Objet : Petite Hydro Electricité
M le Député,

Ce message pour vous exprimer ma profonde déception suite aux propos tenus par M. de Rugy concernant la petite hydroélectricité, dont vous avez certainement eu des échos. Propos d'autant plus décevants qu'ils émanent de la bouche d'un ministre bien mal informé.

Je possède un moulin qui a cessé son activité en 212, converti depuis en production hydroélectrique, ce qui m'a permis de faire travailler des entreprises locales et surtout d'éviter que ce site séculaire ne devienne une friche industrielle sans âme.
De plus, mon moulin n'a jamais bloqué les pêcheurs ! A l'inverse des grands barrages de 60 mètres de hauteur.
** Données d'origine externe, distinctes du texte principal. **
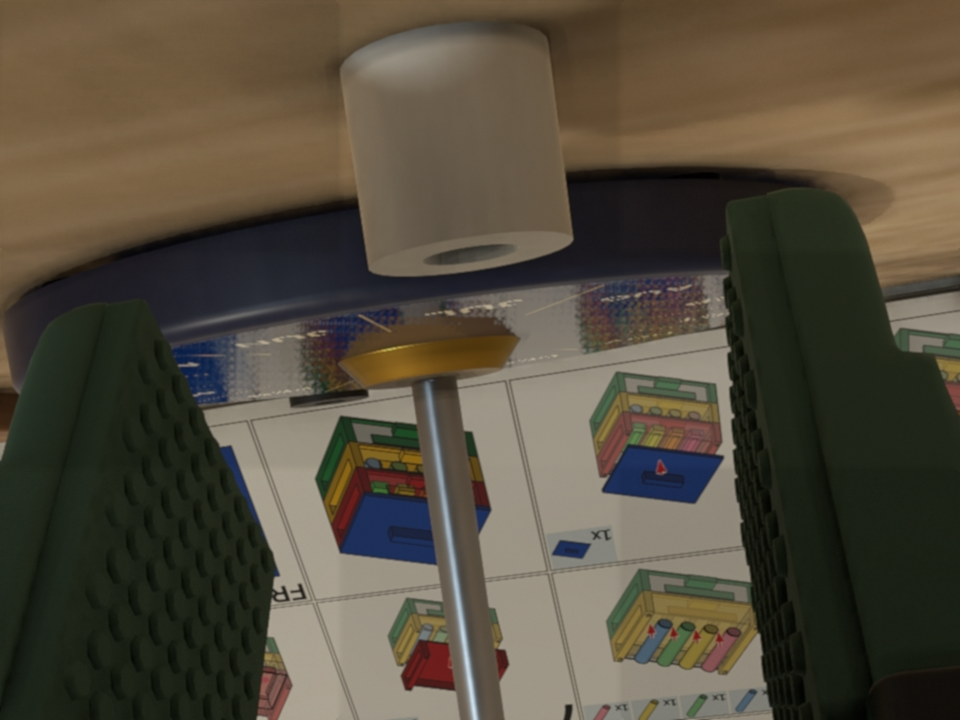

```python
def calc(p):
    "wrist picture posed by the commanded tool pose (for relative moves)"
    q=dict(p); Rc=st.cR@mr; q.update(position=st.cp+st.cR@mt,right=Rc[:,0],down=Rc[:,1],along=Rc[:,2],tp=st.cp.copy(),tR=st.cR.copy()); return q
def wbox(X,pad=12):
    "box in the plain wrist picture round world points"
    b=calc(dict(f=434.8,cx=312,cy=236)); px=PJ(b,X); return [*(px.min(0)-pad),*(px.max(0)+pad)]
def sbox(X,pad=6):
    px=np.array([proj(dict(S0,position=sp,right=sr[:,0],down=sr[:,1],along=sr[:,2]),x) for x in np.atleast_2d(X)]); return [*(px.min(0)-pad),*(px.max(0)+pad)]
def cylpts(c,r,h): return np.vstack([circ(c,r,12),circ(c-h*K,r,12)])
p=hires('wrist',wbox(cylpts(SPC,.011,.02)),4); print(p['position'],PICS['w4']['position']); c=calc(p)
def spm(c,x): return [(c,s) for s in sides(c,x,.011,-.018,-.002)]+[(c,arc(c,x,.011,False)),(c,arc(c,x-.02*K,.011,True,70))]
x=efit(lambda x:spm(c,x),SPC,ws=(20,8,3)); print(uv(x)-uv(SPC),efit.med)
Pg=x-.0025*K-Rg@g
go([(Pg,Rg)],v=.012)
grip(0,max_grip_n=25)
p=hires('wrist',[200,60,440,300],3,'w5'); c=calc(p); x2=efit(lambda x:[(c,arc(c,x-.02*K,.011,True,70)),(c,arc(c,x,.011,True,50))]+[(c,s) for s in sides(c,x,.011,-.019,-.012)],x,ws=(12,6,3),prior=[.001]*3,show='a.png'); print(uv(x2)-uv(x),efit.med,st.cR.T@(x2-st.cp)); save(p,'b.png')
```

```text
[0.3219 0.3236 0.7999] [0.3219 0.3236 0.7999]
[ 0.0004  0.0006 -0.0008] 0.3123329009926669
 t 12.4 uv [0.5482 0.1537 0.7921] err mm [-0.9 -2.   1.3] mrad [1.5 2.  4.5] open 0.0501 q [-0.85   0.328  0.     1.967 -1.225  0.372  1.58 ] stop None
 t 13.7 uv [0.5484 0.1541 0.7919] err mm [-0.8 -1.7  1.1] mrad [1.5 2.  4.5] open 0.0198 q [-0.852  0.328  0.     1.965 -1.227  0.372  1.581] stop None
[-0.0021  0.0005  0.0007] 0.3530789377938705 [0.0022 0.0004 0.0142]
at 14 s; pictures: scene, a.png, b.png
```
Or on favorise la destruction non justifiée de ces petits seuils à grands coups d'argent publique au lieu d'aider à leurs mises aux normes à la charge des propriétaires. Néanmoins, je suis fier de ma production d'énergie verte et ne comprends pas l'attitude irresponsable de certains élus de la république, encore plus d'un ministre et ce mépris affiché pour nos entreprises.

Espérant être entendu, vous remerciant de l'attention portée à ce message,

Veuillez croire, Monsieur de Député, en mes meilleurs sentiments.

 

envoyé : 8 avril 2019 à 22:13
de :
à : julien.borowczyk.an@gmail.com
objet : déclaration de monsieur de Rugy
Monsieur le député
Nous habitons dans un moulin ancien à ….  Celui-ci construit en 1426 produit de l'électricité utilisée en chauffage et éclairage sans vente de courant. Notre empreinte carbone est pratiquement nulle une grande partie de l'année. Le bief contribue à la vie des zones humides et nous entretenons ce patrimoine.
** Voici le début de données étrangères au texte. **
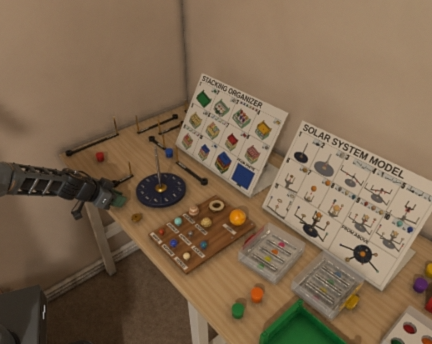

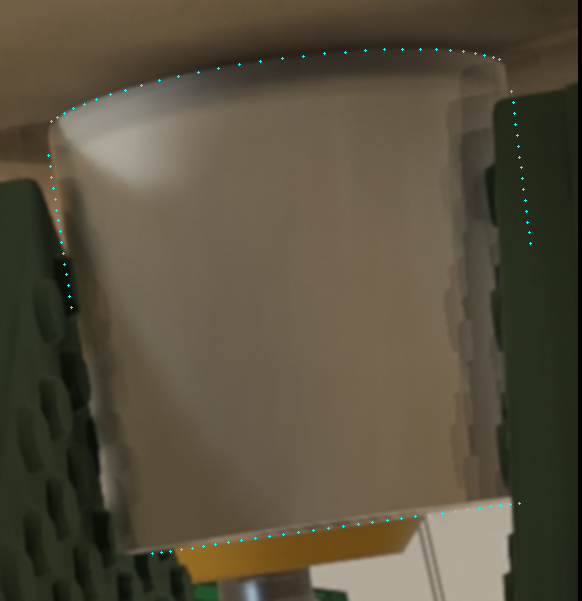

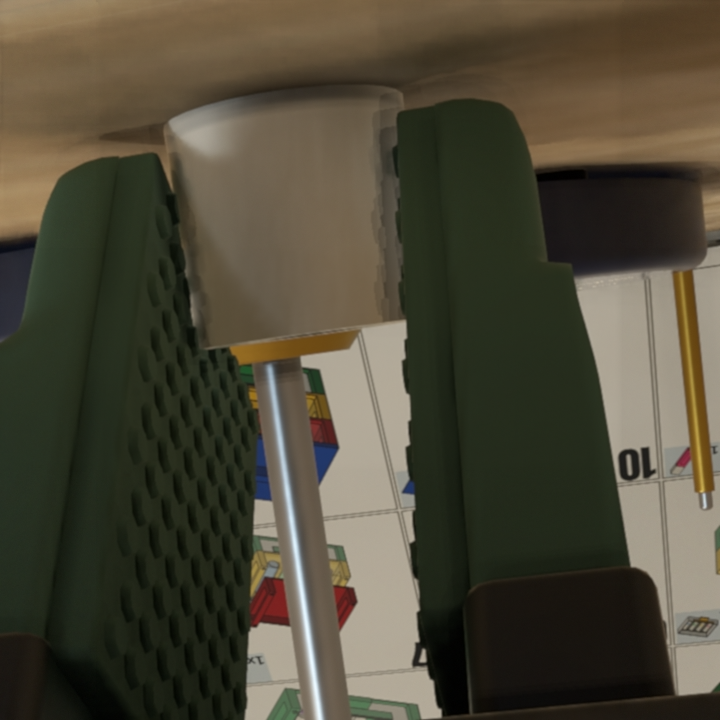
Ce moulin, qui a fonctionné près de 600 ans sans problème écologique, a toutefois été obligé de se mettre en conformité pour satisfaire de nouvelles règlementations, sinon c'était la perspective de la destruction de l’ouvrage.
Après de nombreux palabres, des rencontres avec la police de l'eau, des plans refusés plusieurs fois et à refaire, nous sommes enfin en règle…avec un gaspillage d'argent de part et d'autre (…)
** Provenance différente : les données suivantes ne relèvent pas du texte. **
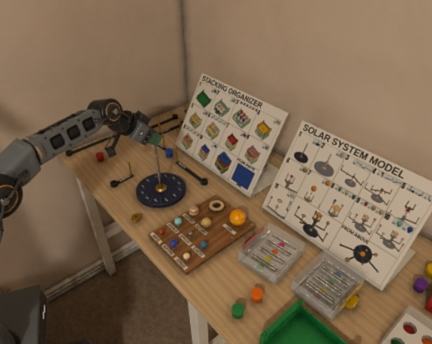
Un exposé de Monsieur le Ministre de l'écologie nous a plus que surpris (...) cette affirmation mensongère et tendancieuse suggère de bons et mauvais kW: les kW  d’EDF seraient vertueux mais les kW du peuple des meuniers sont l'objet de son dédain.
Je me suis rendu sur le barrage de la Baune à Sail sous Couzan, barrage EDF. Une pancarte accès interdit au-dessus d'un barrage d'une dizaine de mètres de haut bouche la vallée.
Aucune passe à poissons, pas de dévalaison, la loi n'est pas la même pour tous les ouvrages.
Sur le site de notre moulin il n'y a pas de pancarte, les pêcheurs et promeneurs circulent, le ministre a inversé les nuisances.
Je compte sur vous pour éclairer Monsieur de Rugy et vous invite dans notre moulin si vous le désirez.